Well, I just awoke from a dream. I'm not one who puts a lot of credibility in dreams, but maybe the Arai were able to move something in me to understand... or possibly because of the intense discussion, my subconscious mind was triggered to be able to sort out some logical connections...
Or maybe it was the hooch
I was tending a garden - an immense garden. And it wasn't for food or flowers - it was just about the health of the garden. I kept working and working to control it and contain it, and make it healthier... but the garden seemed to fight me at every turn. And after what seemed like days of work I finally gave up in frustration - and as I stood there, doing nothing, the garden flourished before my eyes - growing and spreading in every direction.
Because (I realized), the system that the plants were based on was not about me shaping and controlling. The natural system of plants is healthier when they are out of control - when they are free to spread, and intermingle, and cross pollinate, and mutate.
Now, from a human point of view, that may not provide what I want. I get smaller fruit, and smaller flowers, and untidiness. But from the point of view of the plants, they grow stronger and much more resilient and resistant.
The more they are scattered the higher their odds of surviving.
And now that I contemplate, I realize that even the individual plants/seeds may not appreciate the benefit of what's happening.

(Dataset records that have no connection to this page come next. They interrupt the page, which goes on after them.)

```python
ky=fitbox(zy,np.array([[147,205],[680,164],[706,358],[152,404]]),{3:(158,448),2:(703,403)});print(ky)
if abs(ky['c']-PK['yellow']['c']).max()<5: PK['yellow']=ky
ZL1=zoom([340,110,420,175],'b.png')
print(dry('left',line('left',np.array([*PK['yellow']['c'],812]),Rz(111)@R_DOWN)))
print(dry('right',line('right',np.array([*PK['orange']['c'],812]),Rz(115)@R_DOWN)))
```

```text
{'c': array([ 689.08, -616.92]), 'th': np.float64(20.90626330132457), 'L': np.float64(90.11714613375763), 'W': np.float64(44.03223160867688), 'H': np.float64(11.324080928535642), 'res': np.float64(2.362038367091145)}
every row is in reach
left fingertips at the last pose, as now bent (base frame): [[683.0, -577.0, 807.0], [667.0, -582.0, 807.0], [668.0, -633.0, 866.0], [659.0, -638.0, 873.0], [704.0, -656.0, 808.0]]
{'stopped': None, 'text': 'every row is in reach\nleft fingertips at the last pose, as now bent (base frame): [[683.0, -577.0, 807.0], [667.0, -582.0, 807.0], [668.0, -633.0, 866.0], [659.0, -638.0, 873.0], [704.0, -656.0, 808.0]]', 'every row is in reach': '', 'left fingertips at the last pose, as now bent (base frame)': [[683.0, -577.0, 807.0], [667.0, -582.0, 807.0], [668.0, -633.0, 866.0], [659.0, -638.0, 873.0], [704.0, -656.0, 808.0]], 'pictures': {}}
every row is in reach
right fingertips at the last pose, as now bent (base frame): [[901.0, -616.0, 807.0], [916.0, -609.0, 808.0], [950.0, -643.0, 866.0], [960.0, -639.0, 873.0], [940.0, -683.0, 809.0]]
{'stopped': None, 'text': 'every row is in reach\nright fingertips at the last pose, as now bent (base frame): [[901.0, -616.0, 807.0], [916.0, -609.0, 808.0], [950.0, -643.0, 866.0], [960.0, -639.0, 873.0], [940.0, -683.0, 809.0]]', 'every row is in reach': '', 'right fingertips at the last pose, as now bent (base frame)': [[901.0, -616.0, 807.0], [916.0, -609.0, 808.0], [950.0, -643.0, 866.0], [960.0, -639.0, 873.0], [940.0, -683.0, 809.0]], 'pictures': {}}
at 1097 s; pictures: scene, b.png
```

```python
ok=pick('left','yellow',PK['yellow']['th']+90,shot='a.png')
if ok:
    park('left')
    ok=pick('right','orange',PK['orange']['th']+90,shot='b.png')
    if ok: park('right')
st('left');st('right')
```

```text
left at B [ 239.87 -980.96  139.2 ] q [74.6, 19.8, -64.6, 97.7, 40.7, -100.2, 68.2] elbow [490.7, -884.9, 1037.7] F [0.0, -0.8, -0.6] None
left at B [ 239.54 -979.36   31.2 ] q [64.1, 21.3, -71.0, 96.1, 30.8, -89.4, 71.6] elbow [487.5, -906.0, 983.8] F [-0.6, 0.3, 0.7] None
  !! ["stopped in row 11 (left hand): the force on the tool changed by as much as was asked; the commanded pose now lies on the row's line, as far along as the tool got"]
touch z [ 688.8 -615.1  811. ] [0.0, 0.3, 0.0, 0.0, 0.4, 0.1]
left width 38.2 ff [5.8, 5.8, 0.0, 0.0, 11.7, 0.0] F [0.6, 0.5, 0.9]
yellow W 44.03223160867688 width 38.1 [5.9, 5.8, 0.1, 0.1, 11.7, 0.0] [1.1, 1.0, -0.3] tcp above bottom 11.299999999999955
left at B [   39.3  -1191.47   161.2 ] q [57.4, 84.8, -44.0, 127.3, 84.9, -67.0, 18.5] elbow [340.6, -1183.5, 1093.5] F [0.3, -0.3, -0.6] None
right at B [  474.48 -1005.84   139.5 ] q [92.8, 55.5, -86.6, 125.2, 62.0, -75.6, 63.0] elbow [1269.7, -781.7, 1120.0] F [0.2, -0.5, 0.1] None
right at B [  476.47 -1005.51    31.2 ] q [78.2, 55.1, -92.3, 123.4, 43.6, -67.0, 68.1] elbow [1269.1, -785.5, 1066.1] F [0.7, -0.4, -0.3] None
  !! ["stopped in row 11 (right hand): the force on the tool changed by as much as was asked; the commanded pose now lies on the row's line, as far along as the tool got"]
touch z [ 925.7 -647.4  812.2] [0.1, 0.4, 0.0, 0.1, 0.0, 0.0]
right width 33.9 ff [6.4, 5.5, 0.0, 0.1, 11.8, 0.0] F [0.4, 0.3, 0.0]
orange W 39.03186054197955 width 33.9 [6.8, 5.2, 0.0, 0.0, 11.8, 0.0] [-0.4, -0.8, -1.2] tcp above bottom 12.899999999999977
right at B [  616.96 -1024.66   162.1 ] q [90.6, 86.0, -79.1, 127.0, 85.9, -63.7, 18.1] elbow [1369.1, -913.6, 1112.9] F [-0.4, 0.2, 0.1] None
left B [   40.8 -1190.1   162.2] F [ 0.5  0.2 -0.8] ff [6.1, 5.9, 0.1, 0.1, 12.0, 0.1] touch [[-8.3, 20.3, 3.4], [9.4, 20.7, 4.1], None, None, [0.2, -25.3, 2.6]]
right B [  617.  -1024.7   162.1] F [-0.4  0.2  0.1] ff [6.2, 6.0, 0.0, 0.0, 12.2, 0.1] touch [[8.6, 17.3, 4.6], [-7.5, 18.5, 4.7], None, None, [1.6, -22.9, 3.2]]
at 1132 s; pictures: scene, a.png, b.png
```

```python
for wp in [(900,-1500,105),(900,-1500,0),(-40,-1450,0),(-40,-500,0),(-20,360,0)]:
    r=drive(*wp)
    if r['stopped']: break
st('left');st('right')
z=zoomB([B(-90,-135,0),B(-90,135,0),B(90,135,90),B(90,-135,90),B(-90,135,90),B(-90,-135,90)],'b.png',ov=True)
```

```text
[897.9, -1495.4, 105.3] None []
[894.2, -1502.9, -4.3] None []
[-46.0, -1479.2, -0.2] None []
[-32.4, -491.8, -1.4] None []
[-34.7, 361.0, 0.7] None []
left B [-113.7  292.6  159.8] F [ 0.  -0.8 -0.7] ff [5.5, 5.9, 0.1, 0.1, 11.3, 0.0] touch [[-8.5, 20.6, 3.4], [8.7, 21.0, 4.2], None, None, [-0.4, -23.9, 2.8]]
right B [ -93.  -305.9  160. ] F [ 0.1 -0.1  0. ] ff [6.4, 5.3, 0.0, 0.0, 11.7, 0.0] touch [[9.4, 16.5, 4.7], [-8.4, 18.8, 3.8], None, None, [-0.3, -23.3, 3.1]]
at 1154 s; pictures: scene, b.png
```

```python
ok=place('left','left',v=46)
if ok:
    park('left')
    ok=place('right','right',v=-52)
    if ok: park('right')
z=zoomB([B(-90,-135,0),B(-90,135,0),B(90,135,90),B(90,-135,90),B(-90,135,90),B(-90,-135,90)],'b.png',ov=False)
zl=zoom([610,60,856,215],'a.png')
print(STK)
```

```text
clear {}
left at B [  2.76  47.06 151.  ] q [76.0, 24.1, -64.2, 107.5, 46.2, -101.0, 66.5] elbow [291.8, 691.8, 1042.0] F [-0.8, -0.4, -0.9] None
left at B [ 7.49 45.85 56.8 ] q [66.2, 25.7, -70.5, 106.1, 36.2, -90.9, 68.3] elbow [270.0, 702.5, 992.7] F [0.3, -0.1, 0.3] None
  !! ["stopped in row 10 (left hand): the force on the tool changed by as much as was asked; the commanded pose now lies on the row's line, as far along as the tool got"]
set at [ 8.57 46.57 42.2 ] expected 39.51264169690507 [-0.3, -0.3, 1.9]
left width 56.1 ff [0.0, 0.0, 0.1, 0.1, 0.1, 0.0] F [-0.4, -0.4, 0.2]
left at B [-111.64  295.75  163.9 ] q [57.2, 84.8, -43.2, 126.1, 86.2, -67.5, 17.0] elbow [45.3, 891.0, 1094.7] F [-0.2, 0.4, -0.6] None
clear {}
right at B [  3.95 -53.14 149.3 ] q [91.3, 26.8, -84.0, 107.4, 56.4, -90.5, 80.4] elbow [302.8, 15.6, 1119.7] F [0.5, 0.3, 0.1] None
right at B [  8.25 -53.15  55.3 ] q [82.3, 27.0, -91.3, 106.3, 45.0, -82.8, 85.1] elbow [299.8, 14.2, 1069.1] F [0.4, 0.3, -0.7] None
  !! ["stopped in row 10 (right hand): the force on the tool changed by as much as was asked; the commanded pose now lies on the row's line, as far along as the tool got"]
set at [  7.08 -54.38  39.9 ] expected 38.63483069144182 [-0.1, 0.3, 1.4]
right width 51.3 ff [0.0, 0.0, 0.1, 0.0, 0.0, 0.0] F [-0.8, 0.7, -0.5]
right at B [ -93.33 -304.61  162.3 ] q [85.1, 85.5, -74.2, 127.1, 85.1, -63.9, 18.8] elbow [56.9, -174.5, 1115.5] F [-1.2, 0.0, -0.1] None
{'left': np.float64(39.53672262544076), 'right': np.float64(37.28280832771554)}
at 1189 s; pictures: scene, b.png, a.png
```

They are torn far from their origins, forced into situations that seem extreme -- possibly even destroyed by these new environments. But for the seeds that survive... ah... the seeds that survive. Now that's where real growth, strength, and abundance comes from.
It's so beautiful and terrifying. Beyond the beauty of it all is a system and structure that defies understanding.
Okay, what if this is all a natural process. There are signs of something behind it all, but well hidden signs. So... well... if I look at all of this; the cell, the tree, the water, the seeds, the hub, the health, even the abductions... well... there seems to be a grand system -- or plan.
The plan doesn't take "me" into account. It is un-emotionally intent on the health of something much bigger. That may hurt my feelings, but... well...
what am "I" in the entire scheme of the universe.
I have no idea what (if anything) might have put this process into motion, but that is irrelevant.
Tomorrow I will talk with C.W. He could be swayed from his “battery” plan.
I really don't journal much. I came to write this down because I am distraught. As I contemplate the plan that I have set in motion, I realize that I have become the destroyer of worlds. I sat down to write... to seek some cathartic tranquilization, and I realize the last thing I journaled was some esoterically beautiful philosophy about letting this garden grow. Not so reaffirming or calming.
But, nevertheless, here is my reasoning, because I must write this down.
Simply... it's us or them.
Complexly... If this is some kind of garden, and we're the plants, or seeds, or whatever... well some of us have gotten together and decided that we're the better choice to survive... if the others have unilaterally decided that we all won't survive.
I AM MORE FIT, DAMN IT!
This is not me. I want to be calm, and garden, or un-garden, or grow, or...
What gives one species the right to destroy another species? Who get's to choose? Do I just lay down and die because the more aggressive species thinks they're better, more powerful? What brutal scale do I use to measure the good of some against the life of others? Does love ever destroy... in order to help more survive... to help love itself to survive?
Does that even make sense? Can I kill because I think it will bring about more love? What if I'm not even capable of understanding the situation... of hate vs. love? Maybe I am the hater? Do I generate this "love" delusion to help me maintain my sanity in light of the choice I have made?
My God... it's too much... if these are just my walls of delusion... then I chose to live within them.
I am a seed - scattered by the wind...
But I will not simply be trampled - I will kick and scream... and SURVIVE!